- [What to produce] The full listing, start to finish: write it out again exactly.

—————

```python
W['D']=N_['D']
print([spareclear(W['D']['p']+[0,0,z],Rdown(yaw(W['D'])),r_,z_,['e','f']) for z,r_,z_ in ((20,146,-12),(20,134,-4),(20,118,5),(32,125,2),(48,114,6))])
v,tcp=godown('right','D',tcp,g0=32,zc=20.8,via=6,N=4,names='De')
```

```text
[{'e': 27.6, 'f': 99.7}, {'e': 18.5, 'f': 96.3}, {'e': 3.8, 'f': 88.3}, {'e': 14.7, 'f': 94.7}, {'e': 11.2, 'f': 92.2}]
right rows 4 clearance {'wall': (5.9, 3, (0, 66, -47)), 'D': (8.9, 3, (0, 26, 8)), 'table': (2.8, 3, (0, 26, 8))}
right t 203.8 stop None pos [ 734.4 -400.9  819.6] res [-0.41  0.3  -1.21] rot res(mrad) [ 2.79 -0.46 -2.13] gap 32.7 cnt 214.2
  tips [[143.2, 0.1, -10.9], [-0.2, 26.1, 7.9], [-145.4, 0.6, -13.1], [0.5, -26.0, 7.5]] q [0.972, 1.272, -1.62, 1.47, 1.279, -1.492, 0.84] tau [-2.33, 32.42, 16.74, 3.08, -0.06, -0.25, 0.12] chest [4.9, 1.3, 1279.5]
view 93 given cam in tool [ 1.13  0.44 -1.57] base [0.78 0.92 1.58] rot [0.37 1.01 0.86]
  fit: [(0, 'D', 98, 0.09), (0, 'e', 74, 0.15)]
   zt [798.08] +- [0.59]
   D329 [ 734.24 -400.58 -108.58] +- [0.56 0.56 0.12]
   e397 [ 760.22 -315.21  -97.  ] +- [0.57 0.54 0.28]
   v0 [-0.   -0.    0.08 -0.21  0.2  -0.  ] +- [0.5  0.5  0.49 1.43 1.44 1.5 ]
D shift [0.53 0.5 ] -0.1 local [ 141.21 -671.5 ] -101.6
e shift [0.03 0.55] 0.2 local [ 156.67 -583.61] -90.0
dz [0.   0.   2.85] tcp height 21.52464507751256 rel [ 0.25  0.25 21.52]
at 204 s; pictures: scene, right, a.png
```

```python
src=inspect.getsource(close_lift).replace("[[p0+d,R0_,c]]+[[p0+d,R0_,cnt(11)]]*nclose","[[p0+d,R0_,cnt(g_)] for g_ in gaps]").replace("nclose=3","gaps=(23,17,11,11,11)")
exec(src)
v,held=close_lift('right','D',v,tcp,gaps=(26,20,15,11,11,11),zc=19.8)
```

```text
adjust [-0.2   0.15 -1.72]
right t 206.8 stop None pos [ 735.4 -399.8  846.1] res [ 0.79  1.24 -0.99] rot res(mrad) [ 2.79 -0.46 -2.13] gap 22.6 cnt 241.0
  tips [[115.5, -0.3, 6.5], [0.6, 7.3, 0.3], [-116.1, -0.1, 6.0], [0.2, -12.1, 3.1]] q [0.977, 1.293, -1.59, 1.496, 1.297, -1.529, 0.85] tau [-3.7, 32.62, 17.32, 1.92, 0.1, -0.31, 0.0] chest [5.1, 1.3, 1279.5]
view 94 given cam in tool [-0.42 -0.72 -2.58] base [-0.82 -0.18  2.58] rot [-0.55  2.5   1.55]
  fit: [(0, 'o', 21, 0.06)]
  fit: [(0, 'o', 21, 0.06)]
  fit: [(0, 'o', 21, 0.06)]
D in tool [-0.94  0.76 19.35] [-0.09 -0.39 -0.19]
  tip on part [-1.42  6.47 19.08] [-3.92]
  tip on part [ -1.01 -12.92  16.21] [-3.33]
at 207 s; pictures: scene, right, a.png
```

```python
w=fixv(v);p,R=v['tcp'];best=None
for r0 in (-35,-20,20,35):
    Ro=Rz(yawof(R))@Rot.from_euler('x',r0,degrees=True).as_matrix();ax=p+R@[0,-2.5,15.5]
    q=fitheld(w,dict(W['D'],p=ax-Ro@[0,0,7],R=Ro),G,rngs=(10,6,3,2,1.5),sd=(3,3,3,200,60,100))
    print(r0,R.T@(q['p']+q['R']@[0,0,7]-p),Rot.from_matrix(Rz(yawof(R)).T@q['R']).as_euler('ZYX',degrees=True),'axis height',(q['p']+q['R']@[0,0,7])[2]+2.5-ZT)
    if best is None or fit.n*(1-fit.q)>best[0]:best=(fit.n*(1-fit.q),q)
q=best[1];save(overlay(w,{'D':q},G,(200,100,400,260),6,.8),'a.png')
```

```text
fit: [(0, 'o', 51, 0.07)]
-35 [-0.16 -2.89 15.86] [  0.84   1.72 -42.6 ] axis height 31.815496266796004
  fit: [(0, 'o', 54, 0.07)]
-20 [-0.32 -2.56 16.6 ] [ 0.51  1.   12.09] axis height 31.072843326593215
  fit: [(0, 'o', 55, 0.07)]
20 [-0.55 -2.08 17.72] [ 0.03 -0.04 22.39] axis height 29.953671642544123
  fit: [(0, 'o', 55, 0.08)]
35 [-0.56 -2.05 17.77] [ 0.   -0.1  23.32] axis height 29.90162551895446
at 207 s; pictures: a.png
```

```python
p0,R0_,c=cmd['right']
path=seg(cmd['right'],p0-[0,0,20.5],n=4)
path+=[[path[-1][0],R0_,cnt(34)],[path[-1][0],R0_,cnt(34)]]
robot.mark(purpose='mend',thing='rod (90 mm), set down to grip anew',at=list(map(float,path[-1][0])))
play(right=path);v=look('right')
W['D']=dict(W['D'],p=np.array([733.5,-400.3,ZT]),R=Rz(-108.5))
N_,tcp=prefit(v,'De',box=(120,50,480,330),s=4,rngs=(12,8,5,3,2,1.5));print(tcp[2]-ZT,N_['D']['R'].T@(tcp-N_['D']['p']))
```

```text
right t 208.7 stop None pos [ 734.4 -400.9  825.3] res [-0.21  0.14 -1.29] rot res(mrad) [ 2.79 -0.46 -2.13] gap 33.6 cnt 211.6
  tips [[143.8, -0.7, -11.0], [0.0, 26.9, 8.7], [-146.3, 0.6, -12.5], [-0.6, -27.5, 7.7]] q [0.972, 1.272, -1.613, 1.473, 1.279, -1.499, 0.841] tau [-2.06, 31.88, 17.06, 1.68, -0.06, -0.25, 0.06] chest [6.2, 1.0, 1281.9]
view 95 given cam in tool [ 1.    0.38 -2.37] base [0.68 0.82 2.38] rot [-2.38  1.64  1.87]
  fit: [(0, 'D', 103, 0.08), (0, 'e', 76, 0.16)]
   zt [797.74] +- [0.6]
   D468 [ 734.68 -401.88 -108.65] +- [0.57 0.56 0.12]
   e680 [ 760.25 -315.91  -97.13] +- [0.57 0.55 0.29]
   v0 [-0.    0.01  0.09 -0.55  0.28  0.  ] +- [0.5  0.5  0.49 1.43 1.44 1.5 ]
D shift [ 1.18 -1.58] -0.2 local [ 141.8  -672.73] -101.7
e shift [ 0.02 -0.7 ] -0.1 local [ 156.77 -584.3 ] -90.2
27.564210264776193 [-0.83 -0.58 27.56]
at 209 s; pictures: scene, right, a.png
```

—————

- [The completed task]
```python
W['D']=N_['D']
print([spareclear(W['D']['p']+[0,0,z],Rdown(yaw(W['D'])),r_,z_,['e','f']) for z,r_,z_ in ((20,146,-12),(20,134,-4),(20,118,5),(32,125,2),(48,114,6))])
v,tcp=godown('right','D',tcp,g0=32,zc=20.8,via=6,N=4,names='De')
```

```text
[{'e': 27.6, 'f': 99.7}, {'e': 18.5, 'f': 96.3}, {'e': 3.8, 'f': 88.3}, {'e': 14.7, 'f': 94.7}, {'e': 11.2, 'f': 92.2}]
right rows 4 clearance {'wall': (5.9, 3, (0, 66, -47)), 'D': (8.9, 3, (0, 26, 8)), 'table': (2.8, 3, (0, 26, 8))}
right t 203.8 stop None pos [ 734.4 -400.9  819.6] res [-0.41  0.3  -1.21] rot res(mrad) [ 2.79 -0.46 -2.13] gap 32.7 cnt 214.2
  tips [[143.2, 0.1, -10.9], [-0.2, 26.1, 7.9], [-145.4, 0.6, -13.1], [0.5, -26.0, 7.5]] q [0.972, 1.272, -1.62, 1.47, 1.279, -1.492, 0.84] tau [-2.33, 32.42, 16.74, 3.08, -0.06, -0.25, 0.12] chest [4.9, 1.3, 1279.5]
view 93 given cam in tool [ 1.13  0.44 -1.57] base [0.78 0.92 1.58] rot [0.37 1.01 0.86]
  fit: [(0, 'D', 98, 0.09), (0, 'e', 74, 0.15)]
   zt [798.08] +- [0.59]
   D329 [ 734.24 -400.58 -108.58] +- [0.56 0.56 0.12]
   e397 [ 760.22 -315.21  -97.  ] +- [0.57 0.54 0.28]
   v0 [-0.   -0.    0.08 -0.21  0.2  -0.  ] +- [0.5  0.5  0.49 1.43 1.44 1.5 ]
D shift [0.53 0.5 ] -0.1 local [ 141.21 -671.5 ] -101.6
e shift [0.03 0.55] 0.2 local [ 156.67 -583.61] -90.0
dz [0.   0.   2.85] tcp height 21.52464507751256 rel [ 0.25  0.25 21.52]
at 204 s; pictures: scene, right, a.png
```

```python
src=inspect.getsource(close_lift).replace("[[p0+d,R0_,c]]+[[p0+d,R0_,cnt(11)]]*nclose","[[p0+d,R0_,cnt(g_)] for g_ in gaps]").replace("nclose=3","gaps=(23,17,11,11,11)")
exec(src)
v,held=close_lift('right','D',v,tcp,gaps=(26,20,15,11,11,11),zc=19.8)
```

```text
adjust [-0.2   0.15 -1.72]
right t 206.8 stop None pos [ 735.4 -399.8  846.1] res [ 0.79  1.24 -0.99] rot res(mrad) [ 2.79 -0.46 -2.13] gap 22.6 cnt 241.0
  tips [[115.5, -0.3, 6.5], [0.6, 7.3, 0.3], [-116.1, -0.1, 6.0], [0.2, -12.1, 3.1]] q [0.977, 1.293, -1.59, 1.496, 1.297, -1.529, 0.85] tau [-3.7, 32.62, 17.32, 1.92, 0.1, -0.31, 0.0] chest [5.1, 1.3, 1279.5]
view 94 given cam in tool [-0.42 -0.72 -2.58] base [-0.82 -0.18  2.58] rot [-0.55  2.5   1.55]
  fit: [(0, 'o', 21, 0.06)]
  fit: [(0, 'o', 21, 0.06)]
  fit: [(0, 'o', 21, 0.06)]
D in tool [-0.94  0.76 19.35] [-0.09 -0.39 -0.19]
  tip on part [-1.42  6.47 19.08] [-3.92]
  tip on part [ -1.01 -12.92  16.21] [-3.33]
at 207 s; pictures: scene, right, a.png
```

```python
w=fixv(v);p,R=v['tcp'];best=None
for r0 in (-35,-20,20,35):
    Ro=Rz(yawof(R))@Rot.from_euler('x',r0,degrees=True).as_matrix();ax=p+R@[0,-2.5,15.5]
    q=fitheld(w,dict(W['D'],p=ax-Ro@[0,0,7],R=Ro),G,rngs=(10,6,3,2,1.5),sd=(3,3,3,200,60,100))
    print(r0,R.T@(q['p']+q['R']@[0,0,7]-p),Rot.from_matrix(Rz(yawof(R)).T@q['R']).as_euler('ZYX',degrees=True),'axis height',(q['p']+q['R']@[0,0,7])[2]+2.5-ZT)
    if best is None or fit.n*(1-fit.q)>best[0]:best=(fit.n*(1-fit.q),q)
q=best[1];save(overlay(w,{'D':q},G,(200,100,400,260),6,.8),'a.png')
```

```text
fit: [(0, 'o', 51, 0.07)]
-35 [-0.16 -2.89 15.86] [  0.84   1.72 -42.6 ] axis height 31.815496266796004
  fit: [(0, 'o', 54, 0.07)]
-20 [-0.32 -2.56 16.6 ] [ 0.51  1.   12.09] axis height 31.072843326593215
  fit: [(0, 'o', 55, 0.07)]
20 [-0.55 -2.08 17.72] [ 0.03 -0.04 22.39] axis height 29.953671642544123
  fit: [(0, 'o', 55, 0.08)]
35 [-0.56 -2.05 17.77] [ 0.   -0.1  23.32] axis height 29.90162551895446
at 207 s; pictures: a.png
```

```python
p0,R0_,c=cmd['right']
path=seg(cmd['right'],p0-[0,0,20.5],n=4)
path+=[[path[-1][0],R0_,cnt(34)],[path[-1][0],R0_,cnt(34)]]
robot.mark(purpose='mend',thing='rod (90 mm), set down to grip anew',at=list(map(float,path[-1][0])))
play(right=path);v=look('right')
W['D']=dict(W['D'],p=np.array([733.5,-400.3,ZT]),R=Rz(-108.5))
N_,tcp=prefit(v,'De',box=(120,50,480,330),s=4,rngs=(12,8,5,3,2,1.5));print(tcp[2]-ZT,N_['D']['R'].T@(tcp-N_['D']['p']))
```

```text
right t 208.7 stop None pos [ 734.4 -400.9  825.3] res [-0.21  0.14 -1.29] rot res(mrad) [ 2.79 -0.46 -2.13] gap 33.6 cnt 211.6
  tips [[143.8, -0.7, -11.0], [0.0, 26.9, 8.7], [-146.3, 0.6, -12.5], [-0.6, -27.5, 7.7]] q [0.972, 1.272, -1.613, 1.473, 1.279, -1.499, 0.841] tau [-2.06, 31.88, 17.06, 1.68, -0.06, -0.25, 0.06] chest [6.2, 1.0, 1281.9]
view 95 given cam in tool [ 1.    0.38 -2.37] base [0.68 0.82 2.38] rot [-2.38  1.64  1.87]
  fit: [(0, 'D', 103, 0.08), (0, 'e', 76, 0.16)]
   zt [797.74] +- [0.6]
   D468 [ 734.68 -401.88 -108.65] +- [0.57 0.56 0.12]
   e680 [ 760.25 -315.91  -97.13] +- [0.57 0.55 0.29]
   v0 [-0.    0.01  0.09 -0.55  0.28  0.  ] +- [0.5  0.5  0.49 1.43 1.44 1.5 ]
D shift [ 1.18 -1.58] -0.2 local [ 141.8  -672.73] -101.7
e shift [ 0.02 -0.7 ] -0.1 local [ 156.77 -584.3 ] -90.2
27.564210264776193 [-0.83 -0.58 27.56]
at 209 s; pictures: scene, right, a.png
```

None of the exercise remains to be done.